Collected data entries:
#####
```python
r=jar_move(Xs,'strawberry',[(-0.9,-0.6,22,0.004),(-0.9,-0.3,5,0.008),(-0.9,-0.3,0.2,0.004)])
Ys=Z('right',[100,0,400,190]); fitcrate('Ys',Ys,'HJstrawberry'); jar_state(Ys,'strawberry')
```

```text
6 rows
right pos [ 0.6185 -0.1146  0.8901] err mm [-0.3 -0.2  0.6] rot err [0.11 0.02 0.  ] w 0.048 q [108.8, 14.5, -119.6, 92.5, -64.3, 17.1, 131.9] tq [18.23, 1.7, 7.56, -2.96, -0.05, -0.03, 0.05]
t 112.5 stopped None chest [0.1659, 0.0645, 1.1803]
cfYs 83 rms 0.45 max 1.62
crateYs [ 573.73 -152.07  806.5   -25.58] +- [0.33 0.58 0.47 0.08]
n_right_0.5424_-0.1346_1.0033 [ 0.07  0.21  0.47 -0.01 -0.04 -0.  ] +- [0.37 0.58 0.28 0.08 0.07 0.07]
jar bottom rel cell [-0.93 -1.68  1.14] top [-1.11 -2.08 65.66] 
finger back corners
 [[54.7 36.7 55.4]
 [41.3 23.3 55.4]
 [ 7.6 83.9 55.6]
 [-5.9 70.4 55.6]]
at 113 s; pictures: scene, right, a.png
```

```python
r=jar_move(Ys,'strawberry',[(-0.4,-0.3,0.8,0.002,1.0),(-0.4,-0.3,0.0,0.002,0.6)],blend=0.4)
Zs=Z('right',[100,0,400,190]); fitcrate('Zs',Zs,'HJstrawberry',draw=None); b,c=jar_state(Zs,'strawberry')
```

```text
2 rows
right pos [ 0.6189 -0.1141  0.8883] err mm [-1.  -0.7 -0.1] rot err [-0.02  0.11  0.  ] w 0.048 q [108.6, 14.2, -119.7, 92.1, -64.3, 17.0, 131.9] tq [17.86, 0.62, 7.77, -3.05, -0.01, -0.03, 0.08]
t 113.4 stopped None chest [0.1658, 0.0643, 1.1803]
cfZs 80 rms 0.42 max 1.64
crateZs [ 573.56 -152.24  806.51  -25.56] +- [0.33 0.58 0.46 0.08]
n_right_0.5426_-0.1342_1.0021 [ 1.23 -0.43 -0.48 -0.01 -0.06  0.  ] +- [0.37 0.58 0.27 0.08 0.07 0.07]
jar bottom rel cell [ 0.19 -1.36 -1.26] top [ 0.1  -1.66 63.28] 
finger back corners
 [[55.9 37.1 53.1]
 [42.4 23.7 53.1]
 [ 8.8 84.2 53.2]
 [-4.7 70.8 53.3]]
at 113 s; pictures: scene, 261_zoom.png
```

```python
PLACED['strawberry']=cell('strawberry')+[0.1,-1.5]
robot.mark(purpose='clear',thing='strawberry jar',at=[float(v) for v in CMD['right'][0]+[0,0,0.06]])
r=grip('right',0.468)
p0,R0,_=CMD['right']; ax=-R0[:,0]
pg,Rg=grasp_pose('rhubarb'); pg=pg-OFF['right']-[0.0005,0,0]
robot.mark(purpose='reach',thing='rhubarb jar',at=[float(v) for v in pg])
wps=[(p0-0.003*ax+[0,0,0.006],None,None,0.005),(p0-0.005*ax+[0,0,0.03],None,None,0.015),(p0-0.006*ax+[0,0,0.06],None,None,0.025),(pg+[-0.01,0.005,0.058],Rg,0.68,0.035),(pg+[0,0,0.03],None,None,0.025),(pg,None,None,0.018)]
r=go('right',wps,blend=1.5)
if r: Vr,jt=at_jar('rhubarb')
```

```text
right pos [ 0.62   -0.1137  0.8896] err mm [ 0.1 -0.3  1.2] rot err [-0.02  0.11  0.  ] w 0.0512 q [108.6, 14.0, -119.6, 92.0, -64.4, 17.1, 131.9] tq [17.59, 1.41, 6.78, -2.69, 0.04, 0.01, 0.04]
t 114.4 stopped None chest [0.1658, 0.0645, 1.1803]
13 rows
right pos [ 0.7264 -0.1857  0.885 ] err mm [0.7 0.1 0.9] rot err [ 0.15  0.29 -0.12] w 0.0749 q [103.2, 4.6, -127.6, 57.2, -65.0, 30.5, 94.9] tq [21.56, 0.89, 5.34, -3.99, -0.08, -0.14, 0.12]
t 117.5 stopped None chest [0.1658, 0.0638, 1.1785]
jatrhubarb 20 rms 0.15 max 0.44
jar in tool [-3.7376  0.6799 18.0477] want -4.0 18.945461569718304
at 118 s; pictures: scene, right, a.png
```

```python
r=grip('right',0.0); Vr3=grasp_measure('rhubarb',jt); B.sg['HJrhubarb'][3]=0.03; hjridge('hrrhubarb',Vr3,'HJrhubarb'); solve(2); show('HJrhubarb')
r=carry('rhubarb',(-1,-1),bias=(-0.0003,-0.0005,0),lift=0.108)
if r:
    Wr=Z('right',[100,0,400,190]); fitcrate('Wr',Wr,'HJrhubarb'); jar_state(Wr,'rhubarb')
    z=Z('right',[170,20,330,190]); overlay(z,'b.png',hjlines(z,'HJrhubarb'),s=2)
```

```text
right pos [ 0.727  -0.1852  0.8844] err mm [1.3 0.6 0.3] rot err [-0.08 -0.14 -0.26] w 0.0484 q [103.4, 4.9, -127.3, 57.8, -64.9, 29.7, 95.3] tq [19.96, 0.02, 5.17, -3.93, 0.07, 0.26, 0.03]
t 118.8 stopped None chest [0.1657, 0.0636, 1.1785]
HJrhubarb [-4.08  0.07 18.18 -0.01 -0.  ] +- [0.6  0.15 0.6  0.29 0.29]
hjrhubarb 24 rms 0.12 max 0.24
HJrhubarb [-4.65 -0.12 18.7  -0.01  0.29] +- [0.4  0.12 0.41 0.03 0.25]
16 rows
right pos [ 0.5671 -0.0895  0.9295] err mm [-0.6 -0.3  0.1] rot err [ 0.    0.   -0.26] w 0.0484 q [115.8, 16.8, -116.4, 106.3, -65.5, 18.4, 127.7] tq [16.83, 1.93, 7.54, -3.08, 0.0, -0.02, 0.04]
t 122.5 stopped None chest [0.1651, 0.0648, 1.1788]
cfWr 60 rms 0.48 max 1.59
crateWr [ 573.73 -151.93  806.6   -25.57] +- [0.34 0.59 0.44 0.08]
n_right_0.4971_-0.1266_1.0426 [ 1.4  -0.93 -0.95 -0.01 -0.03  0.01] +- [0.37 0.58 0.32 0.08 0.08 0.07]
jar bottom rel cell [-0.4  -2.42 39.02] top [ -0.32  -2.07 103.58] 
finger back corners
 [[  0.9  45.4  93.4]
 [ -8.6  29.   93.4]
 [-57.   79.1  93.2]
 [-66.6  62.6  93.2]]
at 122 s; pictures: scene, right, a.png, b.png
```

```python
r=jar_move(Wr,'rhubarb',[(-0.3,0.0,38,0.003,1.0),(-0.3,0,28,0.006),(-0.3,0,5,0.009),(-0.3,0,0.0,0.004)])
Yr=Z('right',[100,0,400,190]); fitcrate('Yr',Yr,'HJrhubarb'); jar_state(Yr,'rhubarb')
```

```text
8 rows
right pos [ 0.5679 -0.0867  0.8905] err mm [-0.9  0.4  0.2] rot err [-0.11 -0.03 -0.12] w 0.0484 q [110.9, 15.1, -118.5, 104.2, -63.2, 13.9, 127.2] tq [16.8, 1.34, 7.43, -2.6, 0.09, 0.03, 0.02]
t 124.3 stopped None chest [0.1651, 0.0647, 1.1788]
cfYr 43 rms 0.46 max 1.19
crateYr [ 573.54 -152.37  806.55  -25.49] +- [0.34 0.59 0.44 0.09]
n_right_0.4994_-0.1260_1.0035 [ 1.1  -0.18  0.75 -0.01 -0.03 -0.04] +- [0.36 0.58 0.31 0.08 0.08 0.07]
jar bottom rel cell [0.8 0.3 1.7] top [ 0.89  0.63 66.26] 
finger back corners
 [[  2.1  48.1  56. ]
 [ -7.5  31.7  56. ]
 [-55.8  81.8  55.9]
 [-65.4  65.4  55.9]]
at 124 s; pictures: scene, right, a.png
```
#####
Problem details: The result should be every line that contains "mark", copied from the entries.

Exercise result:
robot.mark(purpose='clear',thing='strawberry jar',at=[float(v) for v in CMD['right'][0]+[0,0,0.06]])
robot.mark(purpose='reach',thing='rhubarb jar',at=[float(v) for v in pg])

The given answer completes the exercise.